(639c) Power Considerations of Pneumatic Convey Systems

Significant work has been performed in regards to understanding the gas flows and pressures required to drive pneumatic conveying systems, however the true power requirements to operate a system are less widely understood.  An acute study of the pressure and flow relationship exposes a power minimization curve to generate flow with a compression device.  Even a firm knowledge of the energy required to move the material does not properly cover the subject.  Efficiencies of the compression device itself, rotary airlock leakage and pressure losses through gas controls can significantly impact the power needed to operate the system.  Therefore, the Actual Work to move the material through the convey line may be significantly less than the Apparent Work to compress the air volume and subsequently the Power required to drive the system.  Once this relationship is understood, the designs of various pneumatic convey systems and the equipment selected to drive them can be analyzed for the true cost of energy usage.
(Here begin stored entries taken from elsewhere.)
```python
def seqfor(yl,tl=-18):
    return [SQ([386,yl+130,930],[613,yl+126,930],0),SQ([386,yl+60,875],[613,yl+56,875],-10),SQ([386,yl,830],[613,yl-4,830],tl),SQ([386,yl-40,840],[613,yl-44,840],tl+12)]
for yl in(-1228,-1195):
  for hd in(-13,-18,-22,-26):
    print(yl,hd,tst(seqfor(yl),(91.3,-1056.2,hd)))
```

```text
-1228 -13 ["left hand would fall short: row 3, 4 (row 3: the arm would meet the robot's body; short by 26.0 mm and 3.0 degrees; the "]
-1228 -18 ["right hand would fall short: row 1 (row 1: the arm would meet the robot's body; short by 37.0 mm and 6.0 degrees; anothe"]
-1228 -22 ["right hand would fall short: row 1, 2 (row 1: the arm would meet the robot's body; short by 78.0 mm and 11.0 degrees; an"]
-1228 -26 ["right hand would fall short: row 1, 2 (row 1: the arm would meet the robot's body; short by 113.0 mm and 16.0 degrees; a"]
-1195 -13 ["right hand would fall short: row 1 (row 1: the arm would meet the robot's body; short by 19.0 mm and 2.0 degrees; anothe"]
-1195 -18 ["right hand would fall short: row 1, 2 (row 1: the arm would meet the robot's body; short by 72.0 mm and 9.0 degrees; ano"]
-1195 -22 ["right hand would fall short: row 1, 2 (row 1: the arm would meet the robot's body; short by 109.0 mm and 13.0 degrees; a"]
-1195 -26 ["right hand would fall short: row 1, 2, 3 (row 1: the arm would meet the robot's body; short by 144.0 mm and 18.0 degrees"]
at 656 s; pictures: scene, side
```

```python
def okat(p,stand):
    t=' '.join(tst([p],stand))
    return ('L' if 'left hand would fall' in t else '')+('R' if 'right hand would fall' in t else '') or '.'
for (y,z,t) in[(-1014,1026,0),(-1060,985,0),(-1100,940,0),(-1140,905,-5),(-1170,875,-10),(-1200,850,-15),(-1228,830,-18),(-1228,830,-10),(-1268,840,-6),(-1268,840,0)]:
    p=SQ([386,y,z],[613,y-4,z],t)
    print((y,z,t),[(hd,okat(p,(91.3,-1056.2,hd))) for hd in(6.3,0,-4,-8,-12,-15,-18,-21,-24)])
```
Both dilute (lean) phase conveying and dense phase conveying have been shown to produce a Power minimization curve in respect to the compression device.  The dilute phase relationship is well known from a state diagram where decreasing velocities produce decreasing pressures as long as the material remains entrained in the airstream.  At the point of minimum velocity (and pressure) the power requirements have been minimized.  The dense phase relationship, also shown in the state diagram, is that decreasing velocities produces higher pressures.  Initially the velocity reduction may at first cause a reduction in power.  However, power minimization occurs just before the rate of velocity reduction causes a pressure increase sufficient to increase the power of the compression device.  This effect can be shown in experiments but may be specific to the compression device.  The desired result is a predictable ideal operating point for dilute phase or dense phase systems based on the power consumption of the compression device.

Variables extraneous to the actual conveying of material have a significant impact on the power required to operate a pneumatic convey system.  The type of compression device can have a large impact in terms of compression efficiency.  For instance, a dynamic centrifugal compressor (turbo) may use up to 30% less energy than a positive displacement pump (blower) to generate the same gas flow volume at a specific pressure.  The effect is inherent in the compression device and will vary according to device and operating point.  Leakage gas (gas lost through a rotary valve feed device) is a common phenomena in pneumatic conveying.  Leakage gas is compressed the same as the convey gas yet it does nothing to promote conveying directly thus adding to inefficiency of the overall system.  Finally, the delivery of the gas volume from the compression device to the feedpoint creates pressure loss.  This pressure loss is likewise not use in the act of conveying but is ultimately energy consumed in acts that do not promote conveying directly.  Therefore, the total energy required to drive the system may include significant inefficiencies beyond the convey mode in the pipeline.